Nothing kills a movie like a funeral. Not always, of course. The march to the cemetery in John Ford’s The Sun Shines Bright (1953) is a folkloric triumph. The occasion in Abel Ferrara’s The Funeral (1996) serves as a rich background. But a funeral that exists mostly to increase a bathos quotient can bring a movie to a sudden halt. And movies are like sharks: If they stop moving, they die.
That’s a lesson the only lesson to be drawn from The 5th Quarter, a 2009 effort just now making its way to theaters. The movie’s basis is a true story about the 2006 Wake Forest University football team, which upended all expectations to win its conference. According to the movie, much of the credit goes to a player whose younger brother, a high schooler, died in a car crash and who dedicated the football season to his brother’s memory. His teammates were thus inspired to perhaps play above their talents; the rest is collegiate sports history.

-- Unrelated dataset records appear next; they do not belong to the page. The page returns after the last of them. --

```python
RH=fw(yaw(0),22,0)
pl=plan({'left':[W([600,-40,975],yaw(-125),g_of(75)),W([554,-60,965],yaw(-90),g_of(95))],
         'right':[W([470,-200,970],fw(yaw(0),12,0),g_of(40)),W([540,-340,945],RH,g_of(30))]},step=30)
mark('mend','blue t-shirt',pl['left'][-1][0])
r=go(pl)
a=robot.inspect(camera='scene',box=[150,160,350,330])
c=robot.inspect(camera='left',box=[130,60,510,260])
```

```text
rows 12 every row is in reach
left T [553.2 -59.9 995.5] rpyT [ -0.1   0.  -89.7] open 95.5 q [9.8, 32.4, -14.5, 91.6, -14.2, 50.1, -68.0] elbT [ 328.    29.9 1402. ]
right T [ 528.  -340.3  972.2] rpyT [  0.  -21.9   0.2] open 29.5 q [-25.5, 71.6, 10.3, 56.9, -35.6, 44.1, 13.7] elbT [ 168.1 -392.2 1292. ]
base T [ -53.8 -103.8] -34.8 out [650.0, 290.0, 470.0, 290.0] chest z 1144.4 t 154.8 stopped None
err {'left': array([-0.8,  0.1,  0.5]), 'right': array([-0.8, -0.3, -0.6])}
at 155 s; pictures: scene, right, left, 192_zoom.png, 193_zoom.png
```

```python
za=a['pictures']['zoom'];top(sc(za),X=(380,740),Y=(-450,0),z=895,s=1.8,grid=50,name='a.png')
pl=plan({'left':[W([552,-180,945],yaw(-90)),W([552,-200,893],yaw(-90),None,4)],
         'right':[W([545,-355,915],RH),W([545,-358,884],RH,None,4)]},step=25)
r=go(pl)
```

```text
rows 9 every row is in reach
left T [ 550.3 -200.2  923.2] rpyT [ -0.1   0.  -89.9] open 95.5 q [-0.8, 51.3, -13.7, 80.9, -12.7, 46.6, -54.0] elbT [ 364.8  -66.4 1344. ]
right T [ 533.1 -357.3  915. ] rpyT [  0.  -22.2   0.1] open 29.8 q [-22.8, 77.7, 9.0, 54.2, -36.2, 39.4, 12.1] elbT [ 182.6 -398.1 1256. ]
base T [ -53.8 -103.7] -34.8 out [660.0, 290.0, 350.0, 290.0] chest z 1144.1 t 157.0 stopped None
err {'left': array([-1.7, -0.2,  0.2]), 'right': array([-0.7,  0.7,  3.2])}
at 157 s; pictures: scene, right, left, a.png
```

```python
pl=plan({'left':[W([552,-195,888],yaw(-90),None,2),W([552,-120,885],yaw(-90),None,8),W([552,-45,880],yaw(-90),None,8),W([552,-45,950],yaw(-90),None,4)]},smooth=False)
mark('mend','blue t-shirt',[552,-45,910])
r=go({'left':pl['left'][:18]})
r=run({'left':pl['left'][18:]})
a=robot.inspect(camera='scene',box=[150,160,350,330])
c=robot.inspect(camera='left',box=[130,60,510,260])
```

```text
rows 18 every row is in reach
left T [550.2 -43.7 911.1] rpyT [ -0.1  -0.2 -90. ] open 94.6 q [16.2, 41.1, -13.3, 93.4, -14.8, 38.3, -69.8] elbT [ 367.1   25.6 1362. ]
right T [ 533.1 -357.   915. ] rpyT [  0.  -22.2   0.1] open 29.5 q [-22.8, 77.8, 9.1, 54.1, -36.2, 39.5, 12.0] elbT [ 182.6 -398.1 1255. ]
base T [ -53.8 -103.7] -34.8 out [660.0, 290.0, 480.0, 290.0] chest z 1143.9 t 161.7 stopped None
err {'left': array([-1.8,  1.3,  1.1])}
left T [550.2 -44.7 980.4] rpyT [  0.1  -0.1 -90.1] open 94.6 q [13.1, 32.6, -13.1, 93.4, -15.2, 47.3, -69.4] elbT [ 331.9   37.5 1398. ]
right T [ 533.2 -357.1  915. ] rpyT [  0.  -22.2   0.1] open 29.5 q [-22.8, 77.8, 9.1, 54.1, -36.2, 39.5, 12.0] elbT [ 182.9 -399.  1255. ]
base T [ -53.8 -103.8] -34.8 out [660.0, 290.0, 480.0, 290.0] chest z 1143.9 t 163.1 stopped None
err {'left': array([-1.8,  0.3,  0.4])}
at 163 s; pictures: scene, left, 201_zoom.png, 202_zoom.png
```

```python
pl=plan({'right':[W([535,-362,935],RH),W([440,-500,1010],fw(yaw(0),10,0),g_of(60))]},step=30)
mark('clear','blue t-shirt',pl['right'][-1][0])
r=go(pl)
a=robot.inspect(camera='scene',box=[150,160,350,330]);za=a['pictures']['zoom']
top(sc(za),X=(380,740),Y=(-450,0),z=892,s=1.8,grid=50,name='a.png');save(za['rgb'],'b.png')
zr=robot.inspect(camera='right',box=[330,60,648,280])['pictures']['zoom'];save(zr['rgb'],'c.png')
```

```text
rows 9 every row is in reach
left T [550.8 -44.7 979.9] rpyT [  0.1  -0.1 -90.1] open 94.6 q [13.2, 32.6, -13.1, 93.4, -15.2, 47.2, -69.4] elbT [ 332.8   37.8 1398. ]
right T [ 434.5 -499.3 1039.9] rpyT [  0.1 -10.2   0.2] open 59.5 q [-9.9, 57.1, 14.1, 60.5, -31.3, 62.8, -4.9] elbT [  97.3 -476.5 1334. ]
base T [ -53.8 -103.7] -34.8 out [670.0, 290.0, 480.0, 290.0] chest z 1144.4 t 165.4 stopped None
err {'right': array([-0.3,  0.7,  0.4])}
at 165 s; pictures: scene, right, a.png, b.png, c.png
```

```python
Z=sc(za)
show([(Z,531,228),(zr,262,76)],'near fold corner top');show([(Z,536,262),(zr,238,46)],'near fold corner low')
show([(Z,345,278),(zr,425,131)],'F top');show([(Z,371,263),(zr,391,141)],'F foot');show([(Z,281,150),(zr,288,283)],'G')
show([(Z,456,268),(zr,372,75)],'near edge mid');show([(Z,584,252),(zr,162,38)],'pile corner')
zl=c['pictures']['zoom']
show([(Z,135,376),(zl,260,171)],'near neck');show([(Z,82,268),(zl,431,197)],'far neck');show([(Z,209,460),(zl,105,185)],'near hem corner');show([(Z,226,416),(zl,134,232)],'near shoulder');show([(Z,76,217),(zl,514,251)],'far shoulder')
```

The movie’s opening 25 minutes are given over to, first, establishing absolutely and beyond any shadow of a doubt, that the fatal car crash was not the hero’s brother’s fault, no way, uh-uh. After that, Aidan Quinn, who plays the victim’s father, turns his considerable talents towards producing a hysterical, rafter-shaking depiction of grief. If nothing else, it lends the movie a ot of energy.
Then comes the funeral: Solemn remembrance, moist eyes, hierarchy (God’s will, etc.) reestablished. It takes a while. Writer-director Rick Bieber has trouble unifying space. Emotion contracts. Conflict vanishes. The movie sinks like a sub.
That’s about all there is to talk about. The rest is all television on a movie screen.